Trotz ihrer Größe bewegen sich Elefanten beinah lautlos

Eine Herde Rappenantilopen füllt sich die Mägen mit grünen Trieben, eine Warzenschweinmutter führt mit dem erhobenen Schwanz als Wegweiser ihre Frischlinge spazieren, ein einsames Flusspferd kühlt in einem Pool sein Gemüt. Dann entdeckt Max handtellergroße Pfotenabdrücke im roten Sand und folgt der heißen Spur zu einem Tatort: Ein Löwe mit schwarzer Mähne knabbert an einem in der Nacht gerissenen Büffel. Anschließend geht es hinunter ins Schwemmland des träge fließenden Chobe. Geplant ist nur ein kurzer Stopp. Doch dann kommt alles anders, weil die Könige des Buschs unerwartet eine Audienz gewähren.

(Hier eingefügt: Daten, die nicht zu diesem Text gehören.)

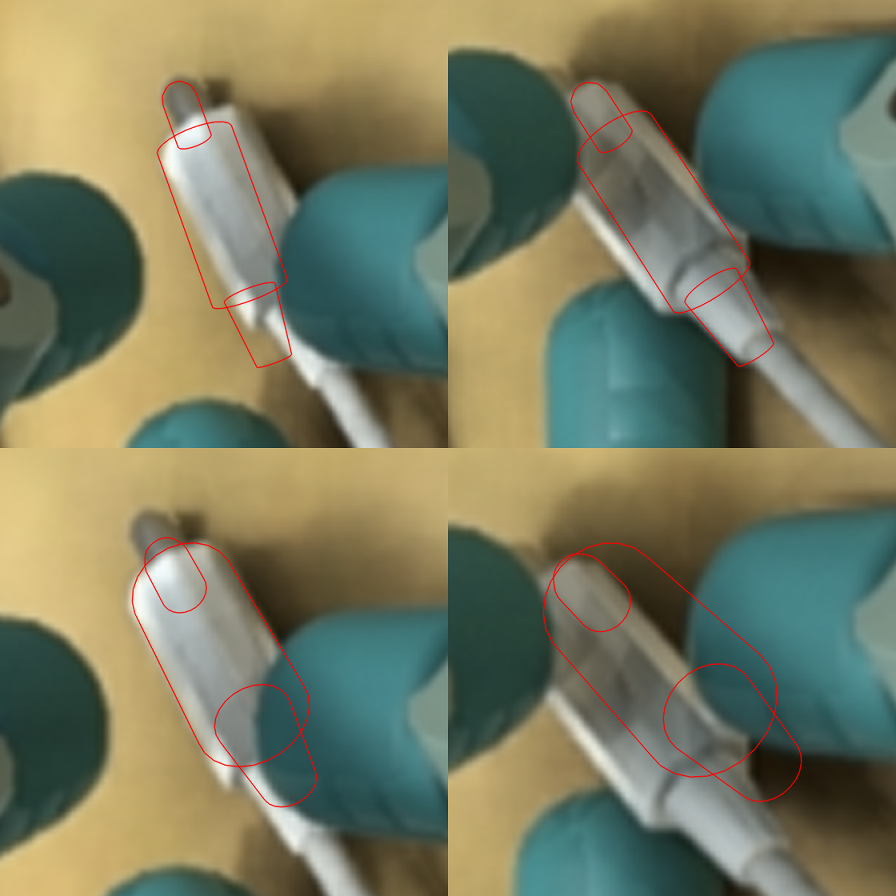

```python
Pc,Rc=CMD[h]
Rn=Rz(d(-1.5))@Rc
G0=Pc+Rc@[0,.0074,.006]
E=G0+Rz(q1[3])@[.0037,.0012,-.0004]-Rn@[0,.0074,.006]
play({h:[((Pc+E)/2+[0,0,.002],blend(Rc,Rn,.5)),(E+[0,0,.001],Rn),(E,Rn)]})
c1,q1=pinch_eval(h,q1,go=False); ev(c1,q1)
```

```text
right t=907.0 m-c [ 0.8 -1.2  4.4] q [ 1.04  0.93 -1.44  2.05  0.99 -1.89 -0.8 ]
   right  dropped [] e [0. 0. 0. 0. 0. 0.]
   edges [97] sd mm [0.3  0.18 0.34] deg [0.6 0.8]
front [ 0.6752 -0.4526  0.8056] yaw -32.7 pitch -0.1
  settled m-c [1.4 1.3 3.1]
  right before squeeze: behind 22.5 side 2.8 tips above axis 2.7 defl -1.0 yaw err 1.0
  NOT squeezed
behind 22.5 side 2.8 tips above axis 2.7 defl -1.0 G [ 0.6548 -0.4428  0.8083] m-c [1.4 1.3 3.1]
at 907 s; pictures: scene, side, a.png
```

Unerwartet treten sie zwischen den Bäumen ins Freie. So entspannt wie im Chobe-Nationalpark sind die Tiere anderswo nicht, erklärt Max: „Hier haben die Tiere gelernt, dass von uns keine Gefahr ausgeht.“ Die meisten Dickhäuter Botsuanas leben in dem vor 50 Jahren gegründeten Schutzgebiet. In der Trockenzeit von Mai bis Oktober sind die Tiersichtungen deswegen so gut wie an nur wenigen anderen Orten in Afrika.

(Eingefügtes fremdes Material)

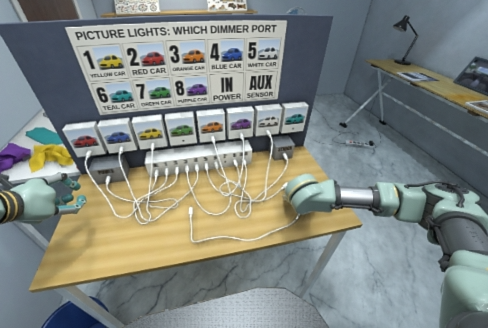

Inzwischen tummeln sich derart viele Dickhäuter am Ufer, dass man sie gar nicht mehr zählen kann. „Nirgendwo in Afrika gibt es noch so viele Elefanten wie in
Botswana“, sagt Mike Chase von der Nichtregierungsorganisation Elephants Without Borders. Fast überall auf dem Kontinent schrumpft die Population, weil Lebensraum verloren geht und sowohl Wildererbanden mit ihrer Gier nach Elfenbein als auch Jäger mit dem Wunsch nach Trophäen den Dickhäutern nachstellen. In Botswana steht dagegen der Naturschutz an erster Stelle: Wilderer kommen hier viele Jahre ins Gefängnis, und die Armee schreckt bei ihren Patrouillen vor dem Einsatz von Schusswaffen nicht zurück. Inzwischen wurde auch die Trophäenjagd verboten. Botswana ist für Afrikas Elefanten also eine Arche Noah. Der Anfang September veröffentlichte „Great Elephant Census“ beziffert die Zahl der Tiere im Land auf über 130 000 – das sind mehr als ein Drittel der Population des Kontinents.

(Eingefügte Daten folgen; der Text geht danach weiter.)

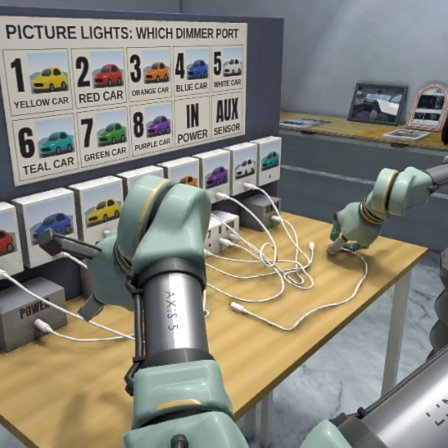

Diejenigen Elefanten, die nicht durch den Chobe-Nationalpark streifen, sind im benachbarten Okavangodelta zu Hause. Plötzlich ist überall Wasser: Sümpfe umschließen flache Inseln mit lichten Wäldern und Savannen, sattgrüne Wiesen aus Schilf und Papyrus breiten sich aus. Quelle all diesen Lebens ist der Fluss Okavango, der mehr als 1000 Kilometer von seinem Ursprung in Angola entfernt in einem riesigen Binnendelta versickert.

Viele Dickhäuter schließensich wilden Herden an

Bei Pirschfahrten im Geländewagen begegnet man Elefanten zwar nicht direkt auf Augenhöhe, blickt aber oft herab auf ihren Nachwuchs. Im Abu Camp führt Guide Joe Molekoa seine Gäste zu Fuß ziemlich nah an die Giganten heran, um Teil der Herde zu werden. Die Elefantenkühe erscheinen einem dabei wie Riesen, drei Meter hoch und massig wie ein Lieferwagen. Ewig lang wirken auch die von 100 000 Muskeln gesteuerten Rüssel, die unter viel Prusten und Plantschen das Wasser aufsaugen. Zwischendurch schnuppern die Allzweckinstrumente immer wieder in unsere Richtung, wer viel Glück hat, wird sogar umarmt. Endlich gibt es die Möglichkeit, genau hinzuschauen. Man folgt den Falten der runzeligen Haut, entdeckt lange Wimpern – und hofft auf eine Reaktion der kleinen braunen Augen, die
einen neugierig mustern.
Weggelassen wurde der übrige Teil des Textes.